Well worth commemorating, wouldn’t you say?

Anyone who wishes to join the campaign can contact John Browne on johnbmcr@gmail.com or Michael Knowles on mail@michael-knowles.co.uk

H/t Maureen

 

Comments

  1. brucegee1962 says

    England in 1819

    By Percy Bysshe Shelley

    An old, mad, blind, despised, and dying King;

    Princes, the dregs of their dull race, who flow

    Through public scorn,—mud from a muddy spring;

    Rulers who neither see nor feel nor know,

    But leechlike to their fainting country cling

    Till they drop, blind in blood, without a blow.

    A people starved and stabbed in th’ untilled field;

    An army, whom liberticide and prey

    Makes as a two-edged sword to all who wield;

    Golden and sanguine laws which tempt and slay;

    Religion Christless, Godless—a book sealed;

    A senate, Time’s worst statute, unrepealed—

    Are graves from which a glorious Phantom may

    Burst, to illumine our tempestuous day.

  2. Anne Fenwick says

    Thirteen years later in 1832, parliament was forced to bring in the Great Reform Act, which for the very first time gave parliamentary representation to the growing populations of the new industrial towns and cities such as Manchester which up to then had no parliamentary representation at all, and with it an extension of the right to vote.

    I like the idea of celebrating this, but people should realise that unfortunately this extension of democracy was only for property owners. I’m pretty certain my male ancestors acquired the right to vote in 1918 when that requirement was removed. Some of my female ancestors had to wait another ten years (in 1918, they could only vote if over 30).

  3. says

    I just got home from there, too coincidental for me not to support the campaign. If someone can change the name of their station to just add Parkway in to improve the aesthetic, then surely this change can be achieved?

  4. Bernard Bumner says

    As nice as the idea is, saying it won’t cost the council anything is untrue – changing the signage and public information around the city will be very expensive.

    The tram stop in St. Peter’s square is currently being redeveloped – and is possibly closer to the Peter’s Fields site. Renaming that would be a more cost effective gesture in a city with a large disadvantaged population at a time when public spending is being severely squeezed. Looking after the present day poor and deprived is a much more pressing priority, and a better tribute.

  5. EigenSprocketUK says

    @Bernard, that is a really good idea. Hope the council comes up with that as a compromise solution and which which is therefore more likely to happen. Even just street furniture for Piccadilly (pedestrian and vehicle) will be a massive job.

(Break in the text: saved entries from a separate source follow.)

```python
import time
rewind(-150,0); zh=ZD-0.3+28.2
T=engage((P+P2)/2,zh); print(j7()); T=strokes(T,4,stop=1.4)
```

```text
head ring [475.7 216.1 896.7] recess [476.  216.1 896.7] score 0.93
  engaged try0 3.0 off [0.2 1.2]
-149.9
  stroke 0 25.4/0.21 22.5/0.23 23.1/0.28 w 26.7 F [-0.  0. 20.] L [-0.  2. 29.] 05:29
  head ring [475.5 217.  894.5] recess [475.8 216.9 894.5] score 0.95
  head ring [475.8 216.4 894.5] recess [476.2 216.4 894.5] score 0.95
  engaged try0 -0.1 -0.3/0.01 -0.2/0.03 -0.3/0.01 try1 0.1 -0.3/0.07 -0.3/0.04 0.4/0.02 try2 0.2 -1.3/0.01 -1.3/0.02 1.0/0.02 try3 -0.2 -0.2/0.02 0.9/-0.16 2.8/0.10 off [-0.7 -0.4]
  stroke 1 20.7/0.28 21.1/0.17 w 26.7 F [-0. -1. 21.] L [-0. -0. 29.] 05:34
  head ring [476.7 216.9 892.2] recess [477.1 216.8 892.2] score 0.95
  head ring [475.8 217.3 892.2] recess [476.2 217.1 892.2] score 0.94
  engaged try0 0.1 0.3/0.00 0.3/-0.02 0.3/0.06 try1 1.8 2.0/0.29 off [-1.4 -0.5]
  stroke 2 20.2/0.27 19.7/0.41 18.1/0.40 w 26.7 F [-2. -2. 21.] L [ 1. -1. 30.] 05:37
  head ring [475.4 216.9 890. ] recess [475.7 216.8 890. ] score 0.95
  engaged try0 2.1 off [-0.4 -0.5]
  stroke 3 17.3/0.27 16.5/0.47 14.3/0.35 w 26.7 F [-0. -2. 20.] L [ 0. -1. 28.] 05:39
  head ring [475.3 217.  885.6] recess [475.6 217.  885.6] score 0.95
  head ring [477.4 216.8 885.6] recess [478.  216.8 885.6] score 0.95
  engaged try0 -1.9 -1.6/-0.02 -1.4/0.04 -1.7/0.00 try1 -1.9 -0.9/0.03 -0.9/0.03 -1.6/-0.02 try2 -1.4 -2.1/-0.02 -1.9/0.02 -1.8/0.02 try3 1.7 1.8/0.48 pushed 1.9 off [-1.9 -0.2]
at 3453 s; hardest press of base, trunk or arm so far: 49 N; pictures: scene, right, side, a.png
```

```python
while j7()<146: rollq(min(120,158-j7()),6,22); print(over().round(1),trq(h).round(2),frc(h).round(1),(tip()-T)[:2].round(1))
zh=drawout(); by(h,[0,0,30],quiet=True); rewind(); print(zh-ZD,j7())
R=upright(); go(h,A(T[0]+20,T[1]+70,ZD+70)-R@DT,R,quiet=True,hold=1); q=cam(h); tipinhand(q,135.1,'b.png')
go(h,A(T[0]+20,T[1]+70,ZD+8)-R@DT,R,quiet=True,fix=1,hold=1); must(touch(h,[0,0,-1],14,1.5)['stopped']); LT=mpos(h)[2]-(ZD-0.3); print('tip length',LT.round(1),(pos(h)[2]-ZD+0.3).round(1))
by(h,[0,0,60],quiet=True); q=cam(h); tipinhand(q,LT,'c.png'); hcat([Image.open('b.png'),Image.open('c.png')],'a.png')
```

    want to see it on thousands and thousands of train timetables, and day after day [night after] night hear it boomed out across the station platforms, from Euston to York, Newcastle to Carlisle, Penzance to Inverness

    I don’t mean to complain about legitimate hyperbole for a good cause, but Penzance and Inverness don’t have direct services to any manchester stations, so the word on people’s lips there will be … Manchester.

  6. root.veg says

    Long time reader here, first time commenter, and adopted Mancunian.

    @6 – interesting idea, St Peter’s Square Metrolink is definitely a better candidate. Fewer signs (and no timetables) to update, and there’ll be all sorts of disruption related to the “second crossing” work anyway. Plus both old and new names have the common component of “Peter”.

    Mind you , I’m not convinced we should be renaming existing things as opposed to new things. Unless the old name is genuinely problematic (e.g. Castrillo Matajudios in Spain) I think it’s needlessly disruptive in lots of little ways that are hard to predict. I remember someone wanted to re-name Albion Street to Sir Tony Wilson Way (right next the site of the old Hacienda, you see)… The only residents were small businesses, for whom the “small” matter of replacing all their business stationery and contacting all their customers would have been extremely costly.